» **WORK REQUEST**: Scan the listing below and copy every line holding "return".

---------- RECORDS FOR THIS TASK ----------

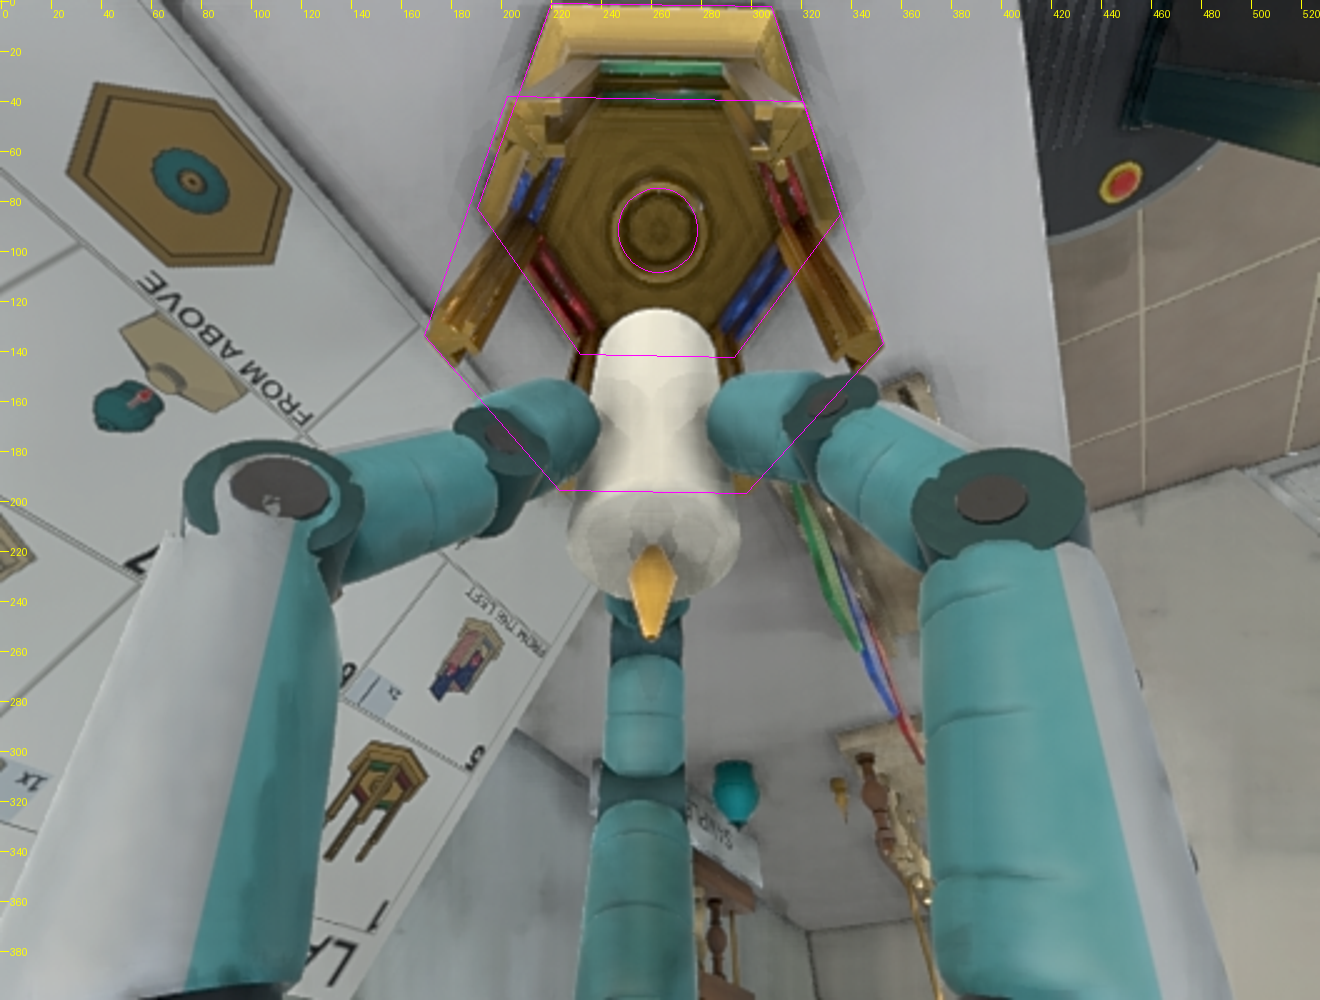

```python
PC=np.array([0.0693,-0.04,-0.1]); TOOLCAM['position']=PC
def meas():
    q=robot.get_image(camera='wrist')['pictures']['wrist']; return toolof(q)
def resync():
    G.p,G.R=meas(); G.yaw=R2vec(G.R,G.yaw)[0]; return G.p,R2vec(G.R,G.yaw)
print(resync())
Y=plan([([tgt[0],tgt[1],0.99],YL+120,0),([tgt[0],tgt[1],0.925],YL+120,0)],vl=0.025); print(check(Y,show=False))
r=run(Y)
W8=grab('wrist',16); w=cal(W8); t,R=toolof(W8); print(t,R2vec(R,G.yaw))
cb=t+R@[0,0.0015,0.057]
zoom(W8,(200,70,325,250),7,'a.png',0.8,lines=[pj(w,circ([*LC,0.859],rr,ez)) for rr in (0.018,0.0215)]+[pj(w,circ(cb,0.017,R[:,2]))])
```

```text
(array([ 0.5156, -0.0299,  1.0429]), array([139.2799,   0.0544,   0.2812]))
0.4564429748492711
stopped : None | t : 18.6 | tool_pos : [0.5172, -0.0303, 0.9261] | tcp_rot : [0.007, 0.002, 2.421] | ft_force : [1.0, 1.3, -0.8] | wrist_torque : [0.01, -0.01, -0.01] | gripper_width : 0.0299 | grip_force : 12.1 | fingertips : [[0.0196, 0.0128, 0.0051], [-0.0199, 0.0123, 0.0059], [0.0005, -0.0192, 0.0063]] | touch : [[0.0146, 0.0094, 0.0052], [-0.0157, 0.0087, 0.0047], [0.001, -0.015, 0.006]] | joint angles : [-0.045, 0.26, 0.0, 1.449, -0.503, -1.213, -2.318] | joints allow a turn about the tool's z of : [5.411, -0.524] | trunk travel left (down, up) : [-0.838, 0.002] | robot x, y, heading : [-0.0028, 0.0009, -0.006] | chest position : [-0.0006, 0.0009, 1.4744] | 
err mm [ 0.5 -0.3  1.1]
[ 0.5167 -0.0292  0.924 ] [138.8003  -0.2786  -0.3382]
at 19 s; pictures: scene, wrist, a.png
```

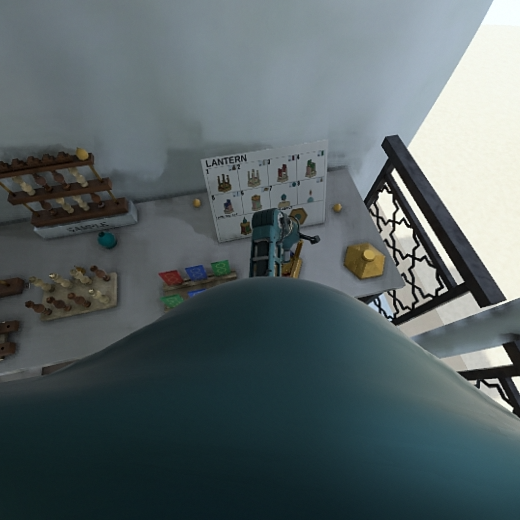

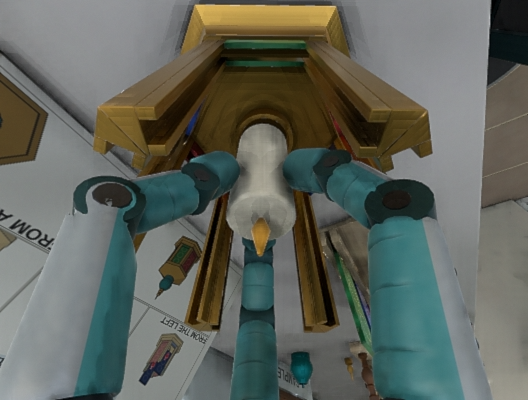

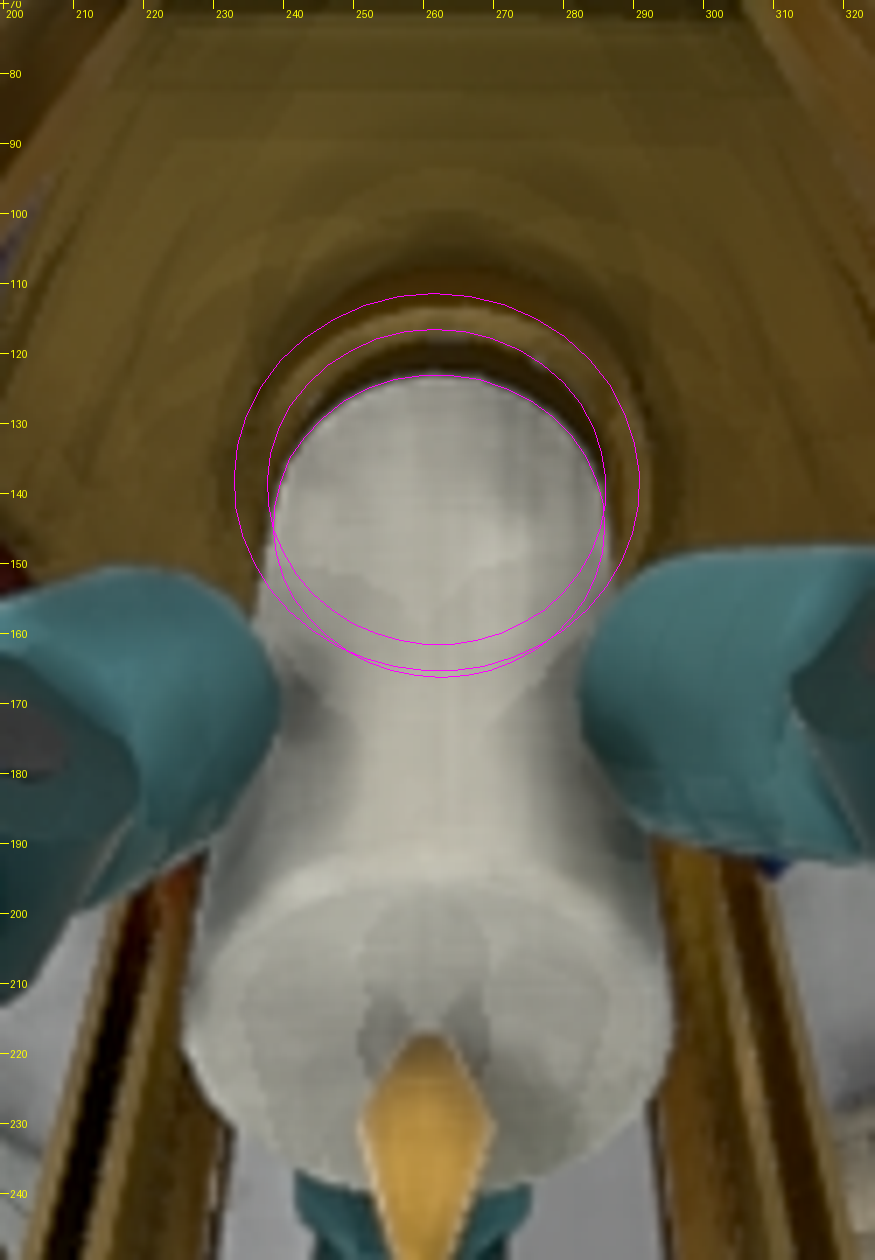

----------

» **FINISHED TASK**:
    q=robot.get_image(camera='wrist')['pictures']['wrist']; return toolof(q)
    G.p,G.R=meas(); G.yaw=R2vec(G.R,G.yaw)[0]; return G.p,R2vec(G.R,G.yaw)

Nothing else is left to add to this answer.